Vorinostat (Zolinza) is now available on the PBS for patients with relapsed or refractory cutaneous T-cell lymphoma, following a successful submission by patient advocacy group Rare Cancers Australia.
This is believed to be the first time a drug has been sponsored through the PBAC approval process by a community organisation rather than a pharmaceutical company.
Vorinostat was registered by the TGA in 2009 but an application to PBAC by MSD Australia and New Zealand was rejected in 2011.
Richard Vines, chairman of Rare Cancers Australia, told the limbic drug approvals for rare diseases were hampered by a lack of evidence related to the small numbers of patients.

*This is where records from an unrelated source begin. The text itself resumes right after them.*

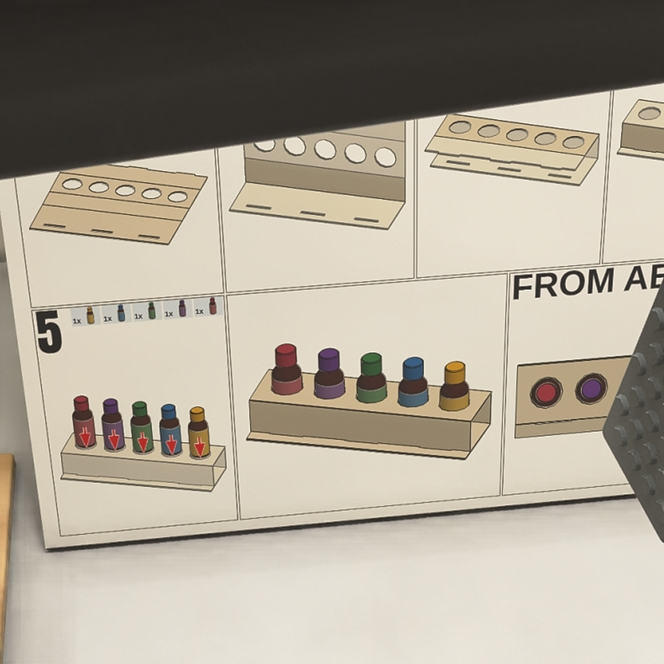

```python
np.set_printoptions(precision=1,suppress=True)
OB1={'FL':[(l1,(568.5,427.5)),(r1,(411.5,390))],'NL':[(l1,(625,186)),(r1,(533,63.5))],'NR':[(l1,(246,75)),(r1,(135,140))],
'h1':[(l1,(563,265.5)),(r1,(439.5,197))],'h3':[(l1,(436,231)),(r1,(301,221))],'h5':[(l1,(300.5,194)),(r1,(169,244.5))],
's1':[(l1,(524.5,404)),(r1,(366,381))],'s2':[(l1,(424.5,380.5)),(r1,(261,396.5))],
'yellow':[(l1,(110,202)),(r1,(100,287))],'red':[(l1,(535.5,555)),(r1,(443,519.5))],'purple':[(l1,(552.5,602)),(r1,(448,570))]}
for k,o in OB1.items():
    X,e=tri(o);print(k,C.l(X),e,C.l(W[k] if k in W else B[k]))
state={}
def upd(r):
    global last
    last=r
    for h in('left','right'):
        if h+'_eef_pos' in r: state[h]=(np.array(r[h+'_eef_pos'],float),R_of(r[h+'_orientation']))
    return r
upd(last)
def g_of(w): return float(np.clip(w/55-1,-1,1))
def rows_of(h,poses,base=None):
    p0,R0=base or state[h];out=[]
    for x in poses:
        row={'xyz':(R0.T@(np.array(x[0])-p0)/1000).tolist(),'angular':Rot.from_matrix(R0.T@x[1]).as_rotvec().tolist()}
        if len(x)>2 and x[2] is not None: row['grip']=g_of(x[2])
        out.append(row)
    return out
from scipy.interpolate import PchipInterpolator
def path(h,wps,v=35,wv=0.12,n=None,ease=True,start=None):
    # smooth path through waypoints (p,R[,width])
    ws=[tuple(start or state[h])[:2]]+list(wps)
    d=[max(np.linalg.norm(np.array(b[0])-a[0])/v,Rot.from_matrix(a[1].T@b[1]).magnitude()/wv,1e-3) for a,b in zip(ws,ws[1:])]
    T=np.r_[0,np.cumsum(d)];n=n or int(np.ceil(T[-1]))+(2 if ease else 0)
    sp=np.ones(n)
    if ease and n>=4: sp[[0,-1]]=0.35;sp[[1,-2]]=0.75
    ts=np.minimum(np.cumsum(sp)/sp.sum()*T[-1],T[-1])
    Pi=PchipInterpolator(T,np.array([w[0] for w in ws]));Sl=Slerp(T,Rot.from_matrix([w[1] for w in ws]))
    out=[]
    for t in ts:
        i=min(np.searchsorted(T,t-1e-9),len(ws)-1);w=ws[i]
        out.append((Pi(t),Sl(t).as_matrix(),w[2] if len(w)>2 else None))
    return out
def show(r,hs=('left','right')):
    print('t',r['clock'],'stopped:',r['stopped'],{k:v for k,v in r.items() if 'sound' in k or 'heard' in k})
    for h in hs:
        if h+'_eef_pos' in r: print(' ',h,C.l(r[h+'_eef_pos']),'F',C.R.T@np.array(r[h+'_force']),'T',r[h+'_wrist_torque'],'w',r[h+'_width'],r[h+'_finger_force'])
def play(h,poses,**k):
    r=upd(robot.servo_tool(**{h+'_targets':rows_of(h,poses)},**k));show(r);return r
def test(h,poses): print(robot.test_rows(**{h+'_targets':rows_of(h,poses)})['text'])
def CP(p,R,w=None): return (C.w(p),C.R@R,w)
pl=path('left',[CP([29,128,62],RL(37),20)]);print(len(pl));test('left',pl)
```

“We need a more flexible system if we’re going to get drugs out to people with rare cancers. We are conscious of the fact that the current system provides taxpayer protection aimed at value for money, but it’s no good if it denies patients treatment just because they are so few in number.”

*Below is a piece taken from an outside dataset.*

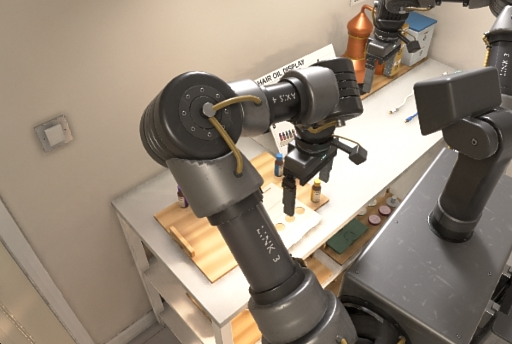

He said their recent success was ultimately due to all parties ‘working together in good faith’.
“We approached MSD as we needed their cooperation. We also approached the department. They were the ones who had to sit down and negotiate a price.”

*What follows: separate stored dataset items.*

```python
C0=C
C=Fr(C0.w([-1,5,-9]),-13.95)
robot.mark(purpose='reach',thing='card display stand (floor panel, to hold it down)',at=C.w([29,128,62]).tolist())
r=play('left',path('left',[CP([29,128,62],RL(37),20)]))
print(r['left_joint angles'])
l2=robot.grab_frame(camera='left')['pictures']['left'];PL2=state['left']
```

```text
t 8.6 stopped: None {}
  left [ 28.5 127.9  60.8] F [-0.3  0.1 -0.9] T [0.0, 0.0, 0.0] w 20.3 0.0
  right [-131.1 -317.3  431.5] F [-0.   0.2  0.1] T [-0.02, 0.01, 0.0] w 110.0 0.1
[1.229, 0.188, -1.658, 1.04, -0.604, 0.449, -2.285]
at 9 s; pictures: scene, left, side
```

Peter MacCallum Cancer Centre provided additional ‘real world evidence’ from their cutaneous lymphoma database, he said.
Associate Professor Chris McCormack, a specialist in dermato-oncology at Peter MacCallum, told the limbic improved access to vorinostat would improve the quality of life and prolong life for patients with extensive disease.
“It’s a very symptomatic disease which is itchy and painful and causes patients huge cosmetic concern and contributes to social isolation. A significant proportion of people will have a prolonged response to this therapy.”
Associate Professor McCormack said while the PBS usually found it difficult to cope with rare diseases, the latest round of wins also included adalimumab for the treatment of the inflammatory skin disease hidradentis suppurativa.